You’ve been incorrectly identified as a Mafia Goon by your fellow Townsfolk. No amount of pleading your innocence has helped, and you’ve resigned yourself to your fate. You’ve been in the cell all day without food or water and you’re starving. Your hanging is scheduled for midnight and you are grateful that your misery will soon be over.
At 9PM the jailer brings your final meal to your cell. Resigned to your fate, you brave a small smile at this final small act of kindness. Your mouth has been watering and your stomach grumbling for hours at the thought of the delicious spit-braaied lamb, beef and pork feast that has been cooking in the Town Square just outside the prison. The smells have driven your hunger through the roof. As a dedicated meat eater you can’t wait to tuck in to a pile of well cooked animal flesh. You’re even hoping they bring an ice-cold beer or two with it.
Turns out though that the Townspeople are a really vindictive bunch of bastards. Teasing you with the spit braai was just another layer of the punishment they have for you.
The jailer, chewing on a lamb shank, gives you a choice: A plate of raw tofu and a beetroot juice; or a bowl of over cooked quinoa and a kale smoothie.
Which would you pick as your final meal?
Tofu and beetroot juice
Quinoa and kale smoothie
I’d rather die hungry
0voters
(If you are an actual vegetarian, firstly, ag shame. Then, replace the tofu with pork and the quinoa with lamb as your choices.)
I eat quinoa and terrible shakes from time to time. True, I usually put hot sweet chilli sauce on my quinoa, but I think I could manage. And tofu on its own without a nice brown sauce is pretty bleh
never tried either but regulary make beetroot juice and ginger from the garden.
I would eat as much as I could out of principle so when they hang me my bowels open and they have to clean up the mess.
Quinoa isn’t that bad, but those are some absolutely terrible choices. Urgh that is such a kak way to go out. But quinoa over tofu in every single situation ever!
It’s the turning it into a smoothie that got me. (Pre-publication edit: I should have read the setup. It’s just the kale that’s in the smoothie.)
I’m going to eat it just so my final vengeance can be complete: puking all over who kills me. Or at least all around me so that whoever has to fetch my corpse will have to deal with it. Take that, bigoted townsfolk!
I actually haven’t tried it yet. I saw it for the first time at PnP, so I picked up a bunch. I better make it before it goes off… If its bitter like you say, I probably won’t like it either. We’ll see if olive oil and garlic salt (or something) helps.
I know raw it has a very bitter taste - or at least the bit I tried. and that was enough to put me off it, Im sure if cooked properly it will be good, just not sure how
Morning Choosers! Topical choice today cos I’m still feel shite, and reading through Offbeat yesterday, I see I’m not the only one who has been flu-bitten and had car troubles recently…

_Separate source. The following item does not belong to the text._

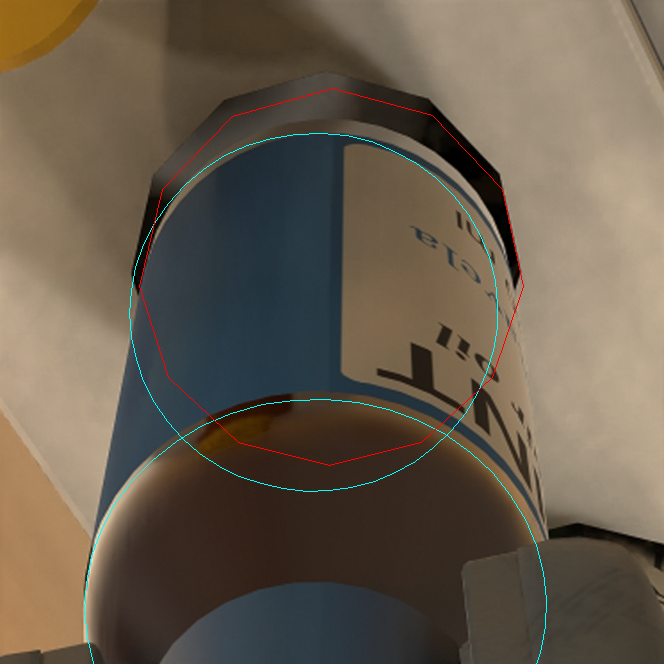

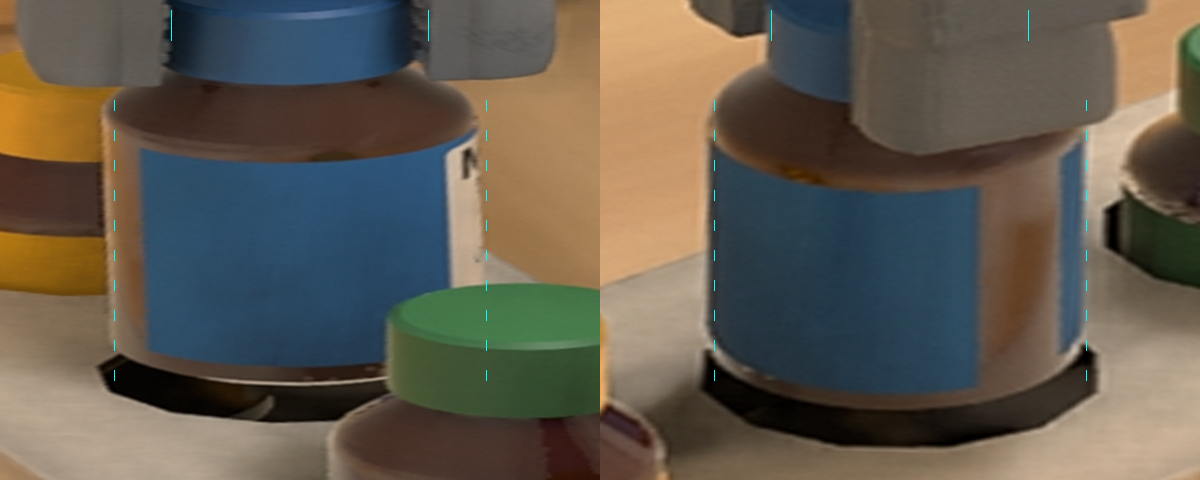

So, having choked down your overcooked quinoa and gagged down your kale smoothie, you’re waiting for the executioner to arrive to take you to the gallows. It takes you a moment to realise that the sudden whirlwind of purple and orange smoke outside your cell is not a hallucination. The smoke clears and you see a genie standing there looking at you with a strange smirk on his face. You don’t know he’s a genie yet because he’s wearing a 3-piece suit with a bowtie and a bowler hat. He looks more like Batman’s Alfred than Aladdin’s Jinni. Oh, and he’s a rhino.
He tells you his name is Mewb the Most Epic, genie to the stars, And that he is there to save you. He makes you an offer you can’t refuse. He’ll spirit you away from the evil, backstabbing Townsfolk and return you to your real life home, safe and unharmed. In return you must choose one of two fates: (A) You will suffer through a serious week-long bout of flu every year for the rest of your life; or (B) You will experience some sort of irritating car trouble at least once a year for the rest of your life.
No amount of flu-shoots, boosters, climate changes will stop the flu - you’ll get it regardless. And it won’t matter if you actually have a car or not, or even use a car - whatever mode of transport you’re using that year, whoever it belongs to, will suffer some form of mechanical breakdown at least once every year.